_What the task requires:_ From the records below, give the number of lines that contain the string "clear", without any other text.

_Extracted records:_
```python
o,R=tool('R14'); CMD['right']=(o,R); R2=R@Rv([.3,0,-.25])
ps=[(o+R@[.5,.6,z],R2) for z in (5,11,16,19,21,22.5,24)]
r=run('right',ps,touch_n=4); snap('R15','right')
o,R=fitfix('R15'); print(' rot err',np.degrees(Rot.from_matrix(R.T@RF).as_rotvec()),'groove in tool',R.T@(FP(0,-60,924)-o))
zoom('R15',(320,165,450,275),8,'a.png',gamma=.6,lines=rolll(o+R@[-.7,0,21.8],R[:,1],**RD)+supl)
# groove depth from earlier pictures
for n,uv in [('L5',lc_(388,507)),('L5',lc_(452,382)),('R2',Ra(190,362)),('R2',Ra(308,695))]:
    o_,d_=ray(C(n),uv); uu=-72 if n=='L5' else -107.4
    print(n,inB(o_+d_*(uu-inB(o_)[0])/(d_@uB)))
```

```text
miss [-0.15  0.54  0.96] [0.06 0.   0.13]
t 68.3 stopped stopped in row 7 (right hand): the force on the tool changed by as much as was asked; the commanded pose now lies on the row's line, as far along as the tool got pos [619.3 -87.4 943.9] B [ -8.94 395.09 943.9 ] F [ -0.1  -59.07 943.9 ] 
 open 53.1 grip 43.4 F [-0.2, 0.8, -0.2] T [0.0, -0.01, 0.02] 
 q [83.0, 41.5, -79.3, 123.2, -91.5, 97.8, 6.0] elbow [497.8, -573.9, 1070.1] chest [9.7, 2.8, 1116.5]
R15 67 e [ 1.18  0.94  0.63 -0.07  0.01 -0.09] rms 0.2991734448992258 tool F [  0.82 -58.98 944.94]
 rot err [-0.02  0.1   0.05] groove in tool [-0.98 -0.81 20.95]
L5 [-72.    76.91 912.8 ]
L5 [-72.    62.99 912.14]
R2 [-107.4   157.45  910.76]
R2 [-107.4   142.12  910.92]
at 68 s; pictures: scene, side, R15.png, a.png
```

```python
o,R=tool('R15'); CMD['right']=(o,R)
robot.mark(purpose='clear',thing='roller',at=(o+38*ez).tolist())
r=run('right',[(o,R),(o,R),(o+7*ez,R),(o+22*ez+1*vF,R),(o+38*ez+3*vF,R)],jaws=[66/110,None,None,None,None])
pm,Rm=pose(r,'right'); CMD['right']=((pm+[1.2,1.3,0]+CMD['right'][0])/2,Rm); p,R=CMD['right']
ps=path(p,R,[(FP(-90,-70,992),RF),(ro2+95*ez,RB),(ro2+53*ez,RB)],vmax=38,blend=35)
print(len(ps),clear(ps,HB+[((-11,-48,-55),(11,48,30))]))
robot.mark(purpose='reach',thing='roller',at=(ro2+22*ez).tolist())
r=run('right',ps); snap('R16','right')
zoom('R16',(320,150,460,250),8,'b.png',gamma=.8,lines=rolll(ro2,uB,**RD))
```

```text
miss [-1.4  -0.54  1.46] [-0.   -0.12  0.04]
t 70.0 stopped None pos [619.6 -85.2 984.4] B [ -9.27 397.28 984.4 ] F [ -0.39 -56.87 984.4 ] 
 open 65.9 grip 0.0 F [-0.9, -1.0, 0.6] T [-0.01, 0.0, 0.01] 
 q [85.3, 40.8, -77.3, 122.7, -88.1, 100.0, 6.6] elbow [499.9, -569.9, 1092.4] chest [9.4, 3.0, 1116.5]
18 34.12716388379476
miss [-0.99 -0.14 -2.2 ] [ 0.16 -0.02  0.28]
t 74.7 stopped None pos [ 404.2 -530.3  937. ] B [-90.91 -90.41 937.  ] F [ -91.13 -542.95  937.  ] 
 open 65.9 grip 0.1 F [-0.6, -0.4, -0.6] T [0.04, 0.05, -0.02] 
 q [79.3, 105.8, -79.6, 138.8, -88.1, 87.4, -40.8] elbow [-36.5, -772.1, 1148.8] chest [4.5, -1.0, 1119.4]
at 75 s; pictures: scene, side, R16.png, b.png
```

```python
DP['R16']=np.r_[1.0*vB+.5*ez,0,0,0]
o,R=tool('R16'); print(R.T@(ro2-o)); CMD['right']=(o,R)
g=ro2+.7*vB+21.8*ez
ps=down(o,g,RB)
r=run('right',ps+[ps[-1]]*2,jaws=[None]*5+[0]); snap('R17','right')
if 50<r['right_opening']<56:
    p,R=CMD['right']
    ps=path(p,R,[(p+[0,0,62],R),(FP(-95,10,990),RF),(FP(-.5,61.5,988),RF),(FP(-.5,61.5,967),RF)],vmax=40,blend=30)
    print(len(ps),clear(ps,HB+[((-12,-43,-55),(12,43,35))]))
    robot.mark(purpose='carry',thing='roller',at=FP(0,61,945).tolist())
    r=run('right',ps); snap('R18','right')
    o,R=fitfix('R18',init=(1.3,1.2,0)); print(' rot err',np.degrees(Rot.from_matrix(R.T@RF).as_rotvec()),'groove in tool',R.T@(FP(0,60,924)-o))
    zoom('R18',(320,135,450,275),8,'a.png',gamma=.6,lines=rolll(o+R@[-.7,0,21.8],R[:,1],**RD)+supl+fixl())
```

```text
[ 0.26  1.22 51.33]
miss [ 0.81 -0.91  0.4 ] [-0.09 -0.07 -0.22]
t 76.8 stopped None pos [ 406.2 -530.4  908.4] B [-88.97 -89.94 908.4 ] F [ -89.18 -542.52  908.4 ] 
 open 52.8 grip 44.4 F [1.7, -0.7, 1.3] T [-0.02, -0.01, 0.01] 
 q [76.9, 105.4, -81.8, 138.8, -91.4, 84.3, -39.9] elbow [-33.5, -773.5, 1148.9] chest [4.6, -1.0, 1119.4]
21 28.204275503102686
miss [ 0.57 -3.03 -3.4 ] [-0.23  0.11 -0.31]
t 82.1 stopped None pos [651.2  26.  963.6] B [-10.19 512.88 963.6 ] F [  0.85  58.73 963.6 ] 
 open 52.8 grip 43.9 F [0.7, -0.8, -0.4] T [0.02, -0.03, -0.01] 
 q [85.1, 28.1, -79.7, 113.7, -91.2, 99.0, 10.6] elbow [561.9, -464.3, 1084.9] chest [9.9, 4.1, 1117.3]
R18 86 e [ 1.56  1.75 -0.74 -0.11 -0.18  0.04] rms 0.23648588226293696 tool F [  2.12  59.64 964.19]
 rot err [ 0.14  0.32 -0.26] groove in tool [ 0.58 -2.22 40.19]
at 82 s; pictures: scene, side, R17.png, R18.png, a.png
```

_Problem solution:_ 3